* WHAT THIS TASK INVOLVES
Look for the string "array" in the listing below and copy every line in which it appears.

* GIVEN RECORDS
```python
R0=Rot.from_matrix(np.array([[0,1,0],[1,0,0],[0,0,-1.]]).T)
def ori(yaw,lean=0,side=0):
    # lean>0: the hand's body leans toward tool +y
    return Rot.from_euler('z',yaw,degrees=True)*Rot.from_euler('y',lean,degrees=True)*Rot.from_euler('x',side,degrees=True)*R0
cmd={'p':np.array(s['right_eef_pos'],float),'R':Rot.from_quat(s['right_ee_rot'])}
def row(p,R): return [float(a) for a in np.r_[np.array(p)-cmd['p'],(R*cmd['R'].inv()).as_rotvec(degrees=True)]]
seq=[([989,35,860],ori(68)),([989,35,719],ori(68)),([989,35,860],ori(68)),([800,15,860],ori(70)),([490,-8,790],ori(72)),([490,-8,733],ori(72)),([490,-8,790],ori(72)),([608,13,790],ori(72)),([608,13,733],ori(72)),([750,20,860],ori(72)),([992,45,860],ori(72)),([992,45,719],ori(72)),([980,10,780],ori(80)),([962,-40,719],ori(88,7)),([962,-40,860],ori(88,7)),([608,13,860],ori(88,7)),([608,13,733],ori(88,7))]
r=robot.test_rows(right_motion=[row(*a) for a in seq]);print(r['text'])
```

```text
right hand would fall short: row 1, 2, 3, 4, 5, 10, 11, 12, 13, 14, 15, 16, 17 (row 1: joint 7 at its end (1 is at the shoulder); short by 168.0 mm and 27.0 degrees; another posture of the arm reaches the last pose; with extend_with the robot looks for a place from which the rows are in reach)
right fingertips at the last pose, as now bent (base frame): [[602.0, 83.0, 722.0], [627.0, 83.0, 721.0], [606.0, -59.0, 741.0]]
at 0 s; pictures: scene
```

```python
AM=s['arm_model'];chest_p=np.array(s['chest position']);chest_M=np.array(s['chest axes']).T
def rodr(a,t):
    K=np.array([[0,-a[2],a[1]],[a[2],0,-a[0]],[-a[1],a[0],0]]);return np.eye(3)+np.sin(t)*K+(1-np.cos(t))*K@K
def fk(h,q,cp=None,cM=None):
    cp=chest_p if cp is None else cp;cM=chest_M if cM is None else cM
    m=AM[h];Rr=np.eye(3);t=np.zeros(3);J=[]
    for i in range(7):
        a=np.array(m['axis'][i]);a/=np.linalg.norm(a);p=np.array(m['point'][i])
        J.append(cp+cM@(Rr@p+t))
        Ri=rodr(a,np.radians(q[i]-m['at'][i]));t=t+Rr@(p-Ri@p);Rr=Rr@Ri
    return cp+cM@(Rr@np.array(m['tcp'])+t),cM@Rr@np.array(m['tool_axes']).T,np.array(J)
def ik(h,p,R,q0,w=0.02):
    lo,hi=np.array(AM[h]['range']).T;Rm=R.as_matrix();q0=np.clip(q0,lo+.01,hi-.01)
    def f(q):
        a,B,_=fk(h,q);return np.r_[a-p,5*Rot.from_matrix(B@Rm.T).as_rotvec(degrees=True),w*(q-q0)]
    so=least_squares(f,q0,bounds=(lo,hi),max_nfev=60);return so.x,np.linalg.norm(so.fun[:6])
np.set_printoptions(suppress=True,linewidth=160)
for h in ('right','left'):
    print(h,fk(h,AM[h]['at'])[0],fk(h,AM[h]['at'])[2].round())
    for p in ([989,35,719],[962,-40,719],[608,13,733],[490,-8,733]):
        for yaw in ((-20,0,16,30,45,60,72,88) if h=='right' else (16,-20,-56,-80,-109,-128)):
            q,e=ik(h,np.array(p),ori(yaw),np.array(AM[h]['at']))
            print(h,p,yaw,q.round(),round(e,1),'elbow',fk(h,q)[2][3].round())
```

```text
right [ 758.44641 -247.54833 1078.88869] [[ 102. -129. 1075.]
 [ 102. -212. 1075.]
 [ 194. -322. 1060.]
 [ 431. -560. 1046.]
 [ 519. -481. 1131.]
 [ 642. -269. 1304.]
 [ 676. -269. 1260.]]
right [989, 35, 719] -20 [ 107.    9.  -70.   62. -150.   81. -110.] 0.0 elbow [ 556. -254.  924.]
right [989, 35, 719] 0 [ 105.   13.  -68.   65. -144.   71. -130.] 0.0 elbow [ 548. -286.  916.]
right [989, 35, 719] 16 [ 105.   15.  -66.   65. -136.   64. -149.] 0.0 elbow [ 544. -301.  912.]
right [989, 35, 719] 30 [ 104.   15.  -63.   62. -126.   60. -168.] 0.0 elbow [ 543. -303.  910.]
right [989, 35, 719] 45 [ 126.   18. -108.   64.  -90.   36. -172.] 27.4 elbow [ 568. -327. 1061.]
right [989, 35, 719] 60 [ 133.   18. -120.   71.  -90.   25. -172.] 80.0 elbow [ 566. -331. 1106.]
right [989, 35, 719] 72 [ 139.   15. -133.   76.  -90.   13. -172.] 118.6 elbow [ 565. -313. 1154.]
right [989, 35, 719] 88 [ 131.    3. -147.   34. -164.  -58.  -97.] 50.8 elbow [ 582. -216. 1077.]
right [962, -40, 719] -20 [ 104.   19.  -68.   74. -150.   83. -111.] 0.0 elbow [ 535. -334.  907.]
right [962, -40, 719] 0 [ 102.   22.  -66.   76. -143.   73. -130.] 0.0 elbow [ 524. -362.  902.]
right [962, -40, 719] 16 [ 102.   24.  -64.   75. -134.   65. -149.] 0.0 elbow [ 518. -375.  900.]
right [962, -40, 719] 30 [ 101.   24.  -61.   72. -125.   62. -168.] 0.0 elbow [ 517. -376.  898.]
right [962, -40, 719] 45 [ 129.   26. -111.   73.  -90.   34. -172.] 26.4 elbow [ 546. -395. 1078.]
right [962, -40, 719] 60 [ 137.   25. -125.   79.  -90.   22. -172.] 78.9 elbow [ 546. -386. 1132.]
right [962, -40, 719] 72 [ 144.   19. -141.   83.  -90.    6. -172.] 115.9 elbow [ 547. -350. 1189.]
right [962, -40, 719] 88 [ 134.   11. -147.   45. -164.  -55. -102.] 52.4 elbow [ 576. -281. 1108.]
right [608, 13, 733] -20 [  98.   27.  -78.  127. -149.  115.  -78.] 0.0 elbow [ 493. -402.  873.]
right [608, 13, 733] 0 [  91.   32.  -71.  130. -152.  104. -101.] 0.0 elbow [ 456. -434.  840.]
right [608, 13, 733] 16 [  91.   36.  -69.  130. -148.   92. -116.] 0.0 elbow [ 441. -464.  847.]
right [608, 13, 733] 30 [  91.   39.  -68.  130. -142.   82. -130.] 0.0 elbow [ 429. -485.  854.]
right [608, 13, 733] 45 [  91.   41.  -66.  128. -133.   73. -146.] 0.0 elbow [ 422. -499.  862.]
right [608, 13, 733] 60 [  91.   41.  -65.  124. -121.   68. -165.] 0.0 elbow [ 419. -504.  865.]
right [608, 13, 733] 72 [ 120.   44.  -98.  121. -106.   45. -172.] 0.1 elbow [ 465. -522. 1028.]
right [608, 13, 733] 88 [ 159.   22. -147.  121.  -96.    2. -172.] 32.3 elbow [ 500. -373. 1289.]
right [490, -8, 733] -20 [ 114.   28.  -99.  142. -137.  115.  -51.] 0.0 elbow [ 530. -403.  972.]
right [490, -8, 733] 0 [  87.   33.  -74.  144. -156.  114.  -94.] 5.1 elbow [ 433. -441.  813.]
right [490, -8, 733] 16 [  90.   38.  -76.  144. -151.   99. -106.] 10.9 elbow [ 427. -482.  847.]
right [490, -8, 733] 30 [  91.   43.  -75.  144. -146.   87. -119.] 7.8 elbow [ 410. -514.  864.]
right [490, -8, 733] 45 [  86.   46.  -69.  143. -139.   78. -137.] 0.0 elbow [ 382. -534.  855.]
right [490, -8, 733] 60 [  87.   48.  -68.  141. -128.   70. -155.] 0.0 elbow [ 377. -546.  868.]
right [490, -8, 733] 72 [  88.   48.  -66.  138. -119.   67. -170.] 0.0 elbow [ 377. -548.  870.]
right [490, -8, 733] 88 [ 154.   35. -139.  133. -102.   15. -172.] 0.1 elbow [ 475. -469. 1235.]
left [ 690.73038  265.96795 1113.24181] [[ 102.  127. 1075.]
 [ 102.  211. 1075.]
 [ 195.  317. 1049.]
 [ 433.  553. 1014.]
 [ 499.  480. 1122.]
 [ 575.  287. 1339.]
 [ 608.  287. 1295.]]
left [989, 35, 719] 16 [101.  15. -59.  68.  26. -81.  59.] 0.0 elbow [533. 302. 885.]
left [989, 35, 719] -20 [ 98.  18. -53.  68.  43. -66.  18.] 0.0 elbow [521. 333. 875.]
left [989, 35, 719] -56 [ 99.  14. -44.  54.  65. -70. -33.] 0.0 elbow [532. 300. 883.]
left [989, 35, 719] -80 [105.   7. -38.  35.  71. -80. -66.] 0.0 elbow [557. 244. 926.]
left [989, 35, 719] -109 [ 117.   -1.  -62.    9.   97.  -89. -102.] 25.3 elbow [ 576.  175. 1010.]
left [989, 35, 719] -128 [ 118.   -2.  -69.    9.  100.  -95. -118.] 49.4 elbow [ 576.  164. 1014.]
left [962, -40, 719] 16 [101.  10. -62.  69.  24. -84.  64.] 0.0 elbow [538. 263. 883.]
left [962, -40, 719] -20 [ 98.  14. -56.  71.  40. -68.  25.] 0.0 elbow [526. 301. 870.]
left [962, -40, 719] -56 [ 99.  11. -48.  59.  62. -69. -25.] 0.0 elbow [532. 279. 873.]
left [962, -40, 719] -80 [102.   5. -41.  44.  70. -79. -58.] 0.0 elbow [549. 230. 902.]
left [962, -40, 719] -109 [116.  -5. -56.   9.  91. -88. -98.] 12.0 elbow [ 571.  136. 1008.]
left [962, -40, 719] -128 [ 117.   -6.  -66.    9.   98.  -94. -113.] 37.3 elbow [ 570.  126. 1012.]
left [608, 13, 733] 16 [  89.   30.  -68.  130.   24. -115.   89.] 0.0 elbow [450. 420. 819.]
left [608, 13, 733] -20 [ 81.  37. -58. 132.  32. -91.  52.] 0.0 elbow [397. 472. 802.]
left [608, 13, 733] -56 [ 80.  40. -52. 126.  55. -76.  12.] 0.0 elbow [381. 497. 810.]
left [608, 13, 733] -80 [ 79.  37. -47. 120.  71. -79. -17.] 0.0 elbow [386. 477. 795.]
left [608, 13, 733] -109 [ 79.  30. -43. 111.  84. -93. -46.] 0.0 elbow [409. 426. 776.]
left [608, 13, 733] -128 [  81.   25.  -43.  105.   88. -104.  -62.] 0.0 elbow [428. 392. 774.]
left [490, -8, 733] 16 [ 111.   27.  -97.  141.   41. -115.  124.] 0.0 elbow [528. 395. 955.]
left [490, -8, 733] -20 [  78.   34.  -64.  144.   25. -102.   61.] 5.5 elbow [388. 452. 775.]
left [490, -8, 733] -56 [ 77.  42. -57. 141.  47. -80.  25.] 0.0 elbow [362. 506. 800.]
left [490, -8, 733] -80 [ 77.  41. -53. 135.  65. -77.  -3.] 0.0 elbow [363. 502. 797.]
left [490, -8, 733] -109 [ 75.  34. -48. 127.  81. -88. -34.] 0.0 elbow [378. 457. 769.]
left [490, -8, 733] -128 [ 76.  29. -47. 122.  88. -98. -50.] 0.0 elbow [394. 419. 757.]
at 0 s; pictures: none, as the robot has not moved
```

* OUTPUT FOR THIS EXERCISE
R0=Rot.from_matrix(np.array([[0,1,0],[1,0,0],[0,0,-1.]]).T)
cmd={'p':np.array(s['right_eef_pos'],float),'R':Rot.from_quat(s['right_ee_rot'])}
def row(p,R): return [float(a) for a in np.r_[np.array(p)-cmd['p'],(R*cmd['R'].inv()).as_rotvec(degrees=True)]]
AM=s['arm_model'];chest_p=np.array(s['chest position']);chest_M=np.array(s['chest axes']).T
    K=np.array([[0,-a[2],a[1]],[a[2],0,-a[0]],[-a[1],a[0],0]]);return np.eye(3)+np.sin(t)*K+(1-np.cos(t))*K@K
        a=np.array(m['axis'][i]);a/=np.linalg.norm(a);p=np.array(m['point'][i])
    return cp+cM@(Rr@np.array(m['tcp'])+t),cM@Rr@np.array(m['tool_axes']).T,np.array(J)
    lo,hi=np.array(AM[h]['range']).T;Rm=R.as_matrix();q0=np.clip(q0,lo+.01,hi-.01)
            q,e=ik(h,np.array(p),ori(yaw),np.array(AM[h]['at']))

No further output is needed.